Nuevos estudios alertan sobre riesgos y falta de eficacia de betabloqueantes en mujeres con cardiopatías
Nuevos estudios científicos han identificado que los beta-bloqueantes no ofrecen beneficios esperados en mujeres con enfermedades cardíacas e incluso podrían estar asociados a riesgos adicionales, lo que pone en entredicho su uso generalizado en este grupo de pacientes.
Tl;dr
Debate creciente sobre los bêtabloquants tras el infarto
En el ámbito de la cardiología, pocas cuestiones han generado recientemente tanto debate como el papel de los bêtabloquants después de un infarto. Hasta hace poco, su prescripción era casi automática para todos los supervivientes. Sin embargo, nuevas investigaciones procedentes de España, Italia y países escandinavos como Dinamarca, han sacudido esa certeza. Diversos ensayos clínicos de gran envergadura, con datos a menudo dispares, están obligando a replantear una práctica médica que se creía asentada.

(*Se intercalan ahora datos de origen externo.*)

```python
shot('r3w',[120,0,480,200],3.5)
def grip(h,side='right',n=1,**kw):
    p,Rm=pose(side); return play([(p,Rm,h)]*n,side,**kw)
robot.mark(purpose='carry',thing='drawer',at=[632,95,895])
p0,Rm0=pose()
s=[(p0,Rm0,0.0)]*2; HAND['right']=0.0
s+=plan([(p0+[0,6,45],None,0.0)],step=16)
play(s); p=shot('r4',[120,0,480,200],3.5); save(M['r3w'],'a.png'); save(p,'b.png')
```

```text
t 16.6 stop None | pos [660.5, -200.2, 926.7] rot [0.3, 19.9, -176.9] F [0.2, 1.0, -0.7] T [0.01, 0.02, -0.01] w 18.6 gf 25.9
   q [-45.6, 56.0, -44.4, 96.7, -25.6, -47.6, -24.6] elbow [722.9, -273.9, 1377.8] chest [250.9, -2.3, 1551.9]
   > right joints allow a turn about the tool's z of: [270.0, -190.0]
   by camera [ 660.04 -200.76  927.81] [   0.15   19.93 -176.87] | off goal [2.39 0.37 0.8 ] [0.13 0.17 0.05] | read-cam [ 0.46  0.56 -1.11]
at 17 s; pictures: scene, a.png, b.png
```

Divergencias en las evidencias científicas recientes
En este contexto, destacan especialmente dos trabajos: el ensayo REBOOT —realizado con más de 8.500 pacientes— y las investigaciones BETAMI-DANBLOCK llevadas a cabo en el norte de Europa. Mientras que el primero no observó ventajas claras del uso sistemático del fármaco en quienes mantienen una función cardíaca preservada (LVEF ≥40 %), e incluso detectó riesgos añadidos para algunas mujeres, la combinación escandinava sugiere una reducción del 15 % en episodios cardiovasculares graves dentro de un grupo semejante. ¿Cómo explicar estas diferencias? Los expertos apuntan factores como la edad media de los participantes, el sexo, las estrategias terapéuticas empleadas o incluso la evolución reciente de los protocolos médicos. Parece claro que la estrategia «para todos» ha perdido vigencia.
Bêtabloquants: cuándo siguen siendo imprescindibles
Conviene recordar brevemente cómo funcionan estos medicamentos: al bloquear ciertas hormonas del estrés (como la adrenalina), los bêtabloquants disminuyen tanto la presión arterial como el esfuerzo cardíaco. Pero su utilidad real varía notablemente según el caso clínico. De hecho, varios elementos explican por qué siguen siendo recomendados en determinadas situaciones:
Por otro lado, si la recuperación tras el infarto ha sido total y la función cardíaca es óptima, prolongar el tratamiento ya no parece justificado. Además, no hay que olvidar efectos adversos frecuentes: desde fatiga hasta bradicardia o agravamiento de patologías previas como asma o diabetes.
Hacia una medicina individualizada y prudente
Ante este panorama más complejo, se impone una mayor personalización en las decisiones terapéuticas. Ahora se aconseja discutir detenidamente cada caso —especialmente entre mujeres que recuperan una buena función cardíaca— junto con su cardiólogo antes de modificar cualquier pauta con bêtabloquants. Eso sí: suspenderlos por cuenta propia puede derivar en complicaciones severas. En definitiva, adaptar cada tratamiento a las particularidades del paciente y a los avances científicos resulta hoy indispensable para optimizar resultados sin asumir riesgos innecesarios.